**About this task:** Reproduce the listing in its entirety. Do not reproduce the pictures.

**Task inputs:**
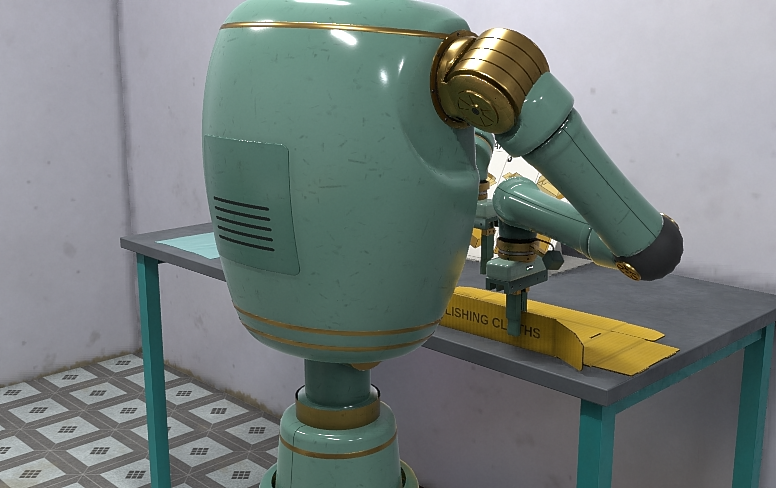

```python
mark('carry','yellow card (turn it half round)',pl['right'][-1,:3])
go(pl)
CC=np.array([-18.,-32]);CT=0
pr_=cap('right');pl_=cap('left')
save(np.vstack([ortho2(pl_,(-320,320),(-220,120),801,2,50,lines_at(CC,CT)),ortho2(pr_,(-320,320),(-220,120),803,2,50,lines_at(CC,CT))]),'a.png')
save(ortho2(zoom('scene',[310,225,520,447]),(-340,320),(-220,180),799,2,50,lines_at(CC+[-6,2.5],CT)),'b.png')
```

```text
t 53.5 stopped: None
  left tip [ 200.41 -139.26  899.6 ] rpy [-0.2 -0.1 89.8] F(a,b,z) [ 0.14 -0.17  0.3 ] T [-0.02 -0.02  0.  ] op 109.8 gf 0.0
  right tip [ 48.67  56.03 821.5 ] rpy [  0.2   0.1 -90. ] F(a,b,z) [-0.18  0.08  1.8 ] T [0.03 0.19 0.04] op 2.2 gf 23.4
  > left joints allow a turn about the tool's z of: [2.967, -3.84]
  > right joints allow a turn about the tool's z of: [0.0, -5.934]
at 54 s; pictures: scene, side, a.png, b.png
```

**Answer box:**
```python
mark('carry','yellow card (turn it half round)',pl['right'][-1,:3])
go(pl)
CC=np.array([-18.,-32]);CT=0
pr_=cap('right');pl_=cap('left')
save(np.vstack([ortho2(pl_,(-320,320),(-220,120),801,2,50,lines_at(CC,CT)),ortho2(pr_,(-320,320),(-220,120),803,2,50,lines_at(CC,CT))]),'a.png')
save(ortho2(zoom('scene',[310,225,520,447]),(-340,320),(-220,180),799,2,50,lines_at(CC+[-6,2.5],CT)),'b.png')
```

```text
t 53.5 stopped: None
  left tip [ 200.41 -139.26  899.6 ] rpy [-0.2 -0.1 89.8] F(a,b,z) [ 0.14 -0.17  0.3 ] T [-0.02 -0.02  0.  ] op 109.8 gf 0.0
  right tip [ 48.67  56.03 821.5 ] rpy [  0.2   0.1 -90. ] F(a,b,z) [-0.18  0.08  1.8 ] T [0.03 0.19 0.04] op 2.2 gf 23.4
  > left joints allow a turn about the tool's z of: [2.967, -3.84]
  > right joints allow a turn about the tool's z of: [0.0, -5.934]
at 54 s; pictures: scene, side, a.png, b.png
```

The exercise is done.